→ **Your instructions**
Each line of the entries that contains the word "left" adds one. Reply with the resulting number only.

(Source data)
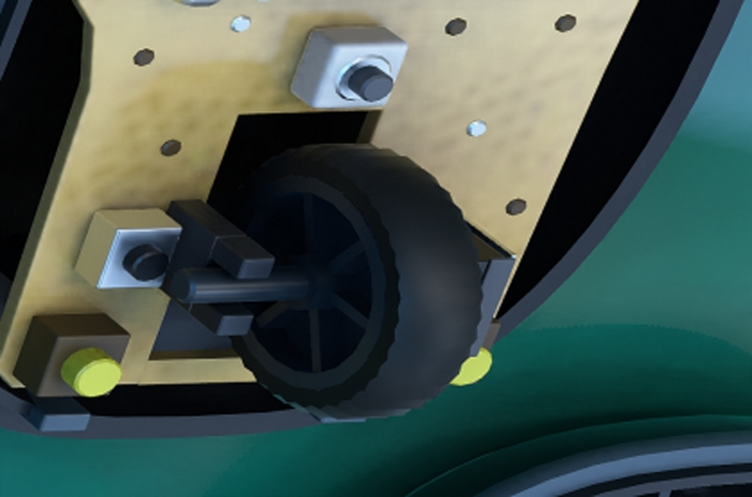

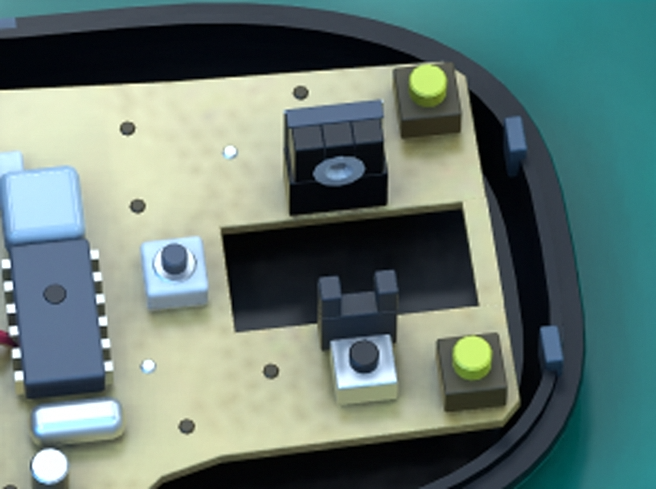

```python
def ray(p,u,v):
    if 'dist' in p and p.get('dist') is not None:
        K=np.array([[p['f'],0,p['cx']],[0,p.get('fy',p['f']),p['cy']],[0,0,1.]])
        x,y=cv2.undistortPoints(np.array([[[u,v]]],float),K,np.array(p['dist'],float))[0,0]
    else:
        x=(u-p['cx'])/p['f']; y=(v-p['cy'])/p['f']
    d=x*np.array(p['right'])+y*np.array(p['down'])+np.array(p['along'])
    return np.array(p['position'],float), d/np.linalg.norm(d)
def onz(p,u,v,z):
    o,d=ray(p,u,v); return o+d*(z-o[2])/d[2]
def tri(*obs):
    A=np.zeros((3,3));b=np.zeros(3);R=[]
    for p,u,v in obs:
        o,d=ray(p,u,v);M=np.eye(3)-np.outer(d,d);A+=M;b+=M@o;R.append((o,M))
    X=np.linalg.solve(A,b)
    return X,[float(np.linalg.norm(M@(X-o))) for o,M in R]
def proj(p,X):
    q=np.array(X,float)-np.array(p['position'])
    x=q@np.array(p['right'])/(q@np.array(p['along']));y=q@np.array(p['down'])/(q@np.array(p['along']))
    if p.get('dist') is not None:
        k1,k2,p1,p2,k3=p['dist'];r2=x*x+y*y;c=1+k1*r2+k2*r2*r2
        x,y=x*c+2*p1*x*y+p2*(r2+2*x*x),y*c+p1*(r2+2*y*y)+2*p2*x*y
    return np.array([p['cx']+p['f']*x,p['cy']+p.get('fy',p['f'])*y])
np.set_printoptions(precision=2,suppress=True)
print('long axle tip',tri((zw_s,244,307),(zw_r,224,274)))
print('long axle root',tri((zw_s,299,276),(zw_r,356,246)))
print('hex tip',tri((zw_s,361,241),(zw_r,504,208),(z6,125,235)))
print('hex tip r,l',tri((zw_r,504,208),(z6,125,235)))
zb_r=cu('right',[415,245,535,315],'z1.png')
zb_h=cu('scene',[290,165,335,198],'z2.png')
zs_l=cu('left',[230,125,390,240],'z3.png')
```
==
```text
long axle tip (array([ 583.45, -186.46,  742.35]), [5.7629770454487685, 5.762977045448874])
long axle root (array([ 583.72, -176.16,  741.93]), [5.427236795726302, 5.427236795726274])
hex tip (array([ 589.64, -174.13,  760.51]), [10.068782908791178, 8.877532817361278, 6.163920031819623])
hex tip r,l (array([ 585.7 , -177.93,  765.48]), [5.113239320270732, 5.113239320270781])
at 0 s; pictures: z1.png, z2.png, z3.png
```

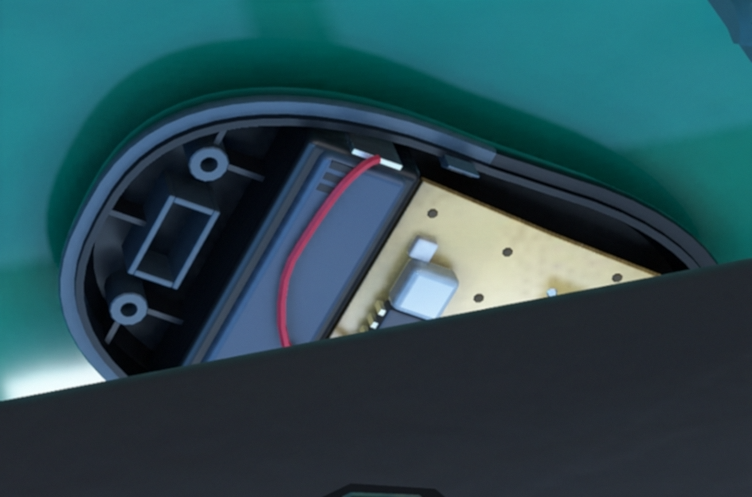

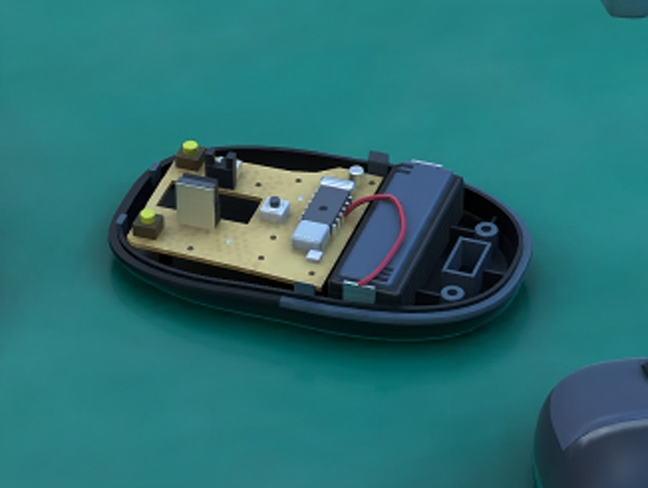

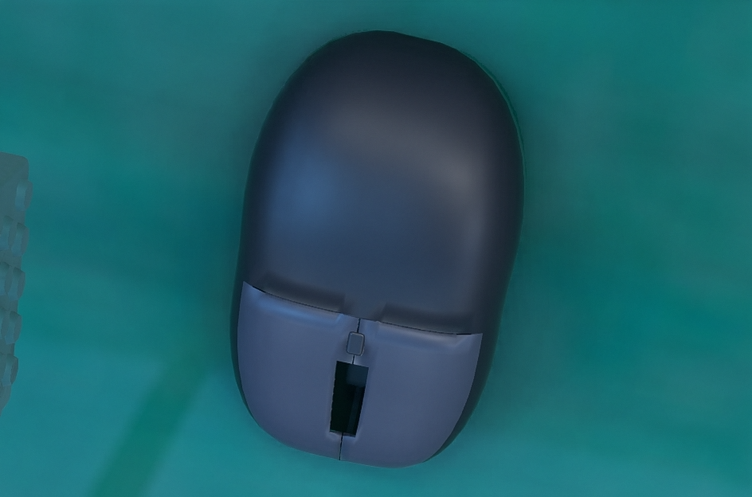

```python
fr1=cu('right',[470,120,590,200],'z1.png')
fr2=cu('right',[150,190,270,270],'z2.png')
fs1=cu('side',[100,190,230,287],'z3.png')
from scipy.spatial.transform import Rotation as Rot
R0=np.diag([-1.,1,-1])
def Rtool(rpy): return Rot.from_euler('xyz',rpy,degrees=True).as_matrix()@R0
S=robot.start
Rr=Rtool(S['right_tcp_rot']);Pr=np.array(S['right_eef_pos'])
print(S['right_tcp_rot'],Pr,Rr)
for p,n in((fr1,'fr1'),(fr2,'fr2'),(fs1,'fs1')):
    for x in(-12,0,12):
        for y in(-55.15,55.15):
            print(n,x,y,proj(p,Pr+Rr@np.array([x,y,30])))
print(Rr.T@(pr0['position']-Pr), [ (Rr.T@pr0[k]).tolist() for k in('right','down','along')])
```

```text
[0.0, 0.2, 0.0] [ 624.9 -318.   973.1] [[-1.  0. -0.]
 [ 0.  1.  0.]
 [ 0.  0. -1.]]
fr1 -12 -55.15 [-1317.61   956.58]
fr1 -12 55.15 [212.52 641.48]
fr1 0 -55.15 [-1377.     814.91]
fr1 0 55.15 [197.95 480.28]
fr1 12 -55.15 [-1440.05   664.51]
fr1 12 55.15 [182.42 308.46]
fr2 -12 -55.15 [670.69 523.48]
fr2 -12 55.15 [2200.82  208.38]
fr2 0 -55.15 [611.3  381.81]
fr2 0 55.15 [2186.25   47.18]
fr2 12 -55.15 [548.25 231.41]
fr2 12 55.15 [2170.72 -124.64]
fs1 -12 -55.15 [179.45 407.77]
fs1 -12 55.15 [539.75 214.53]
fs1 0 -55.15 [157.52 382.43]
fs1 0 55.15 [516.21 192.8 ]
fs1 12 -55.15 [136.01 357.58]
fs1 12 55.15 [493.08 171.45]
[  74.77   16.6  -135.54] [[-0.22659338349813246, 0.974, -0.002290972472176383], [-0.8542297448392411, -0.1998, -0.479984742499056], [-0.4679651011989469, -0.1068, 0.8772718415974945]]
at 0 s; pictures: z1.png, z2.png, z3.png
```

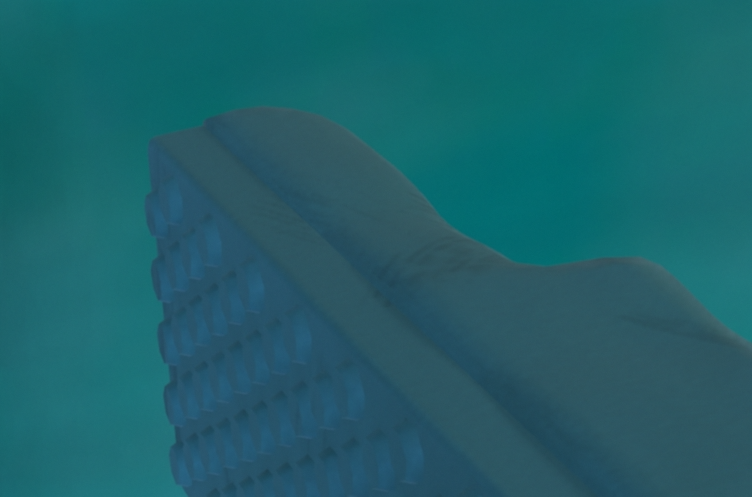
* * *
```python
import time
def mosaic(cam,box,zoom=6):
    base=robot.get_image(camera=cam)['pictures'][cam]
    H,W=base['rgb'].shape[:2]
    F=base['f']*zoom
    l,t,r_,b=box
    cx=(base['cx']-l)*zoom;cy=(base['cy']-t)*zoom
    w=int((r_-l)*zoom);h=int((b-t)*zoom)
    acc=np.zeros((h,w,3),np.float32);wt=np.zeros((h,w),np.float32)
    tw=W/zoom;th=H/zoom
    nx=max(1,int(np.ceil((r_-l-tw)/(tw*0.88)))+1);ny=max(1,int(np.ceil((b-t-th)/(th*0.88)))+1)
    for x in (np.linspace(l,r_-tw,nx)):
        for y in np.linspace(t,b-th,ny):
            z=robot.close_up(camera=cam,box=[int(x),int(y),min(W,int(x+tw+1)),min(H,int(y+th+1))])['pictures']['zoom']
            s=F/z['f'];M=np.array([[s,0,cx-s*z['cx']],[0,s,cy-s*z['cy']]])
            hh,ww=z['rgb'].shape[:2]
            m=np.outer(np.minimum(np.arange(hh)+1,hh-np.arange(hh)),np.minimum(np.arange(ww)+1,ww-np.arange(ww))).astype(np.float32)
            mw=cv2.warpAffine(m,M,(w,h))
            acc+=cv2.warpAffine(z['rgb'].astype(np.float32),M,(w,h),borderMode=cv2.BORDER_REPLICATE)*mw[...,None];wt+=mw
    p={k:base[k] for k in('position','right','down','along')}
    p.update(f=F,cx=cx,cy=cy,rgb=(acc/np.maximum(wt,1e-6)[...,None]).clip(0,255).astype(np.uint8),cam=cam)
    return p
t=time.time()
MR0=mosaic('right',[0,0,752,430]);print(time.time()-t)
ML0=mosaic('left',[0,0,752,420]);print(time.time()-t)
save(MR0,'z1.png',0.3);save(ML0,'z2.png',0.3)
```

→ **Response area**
2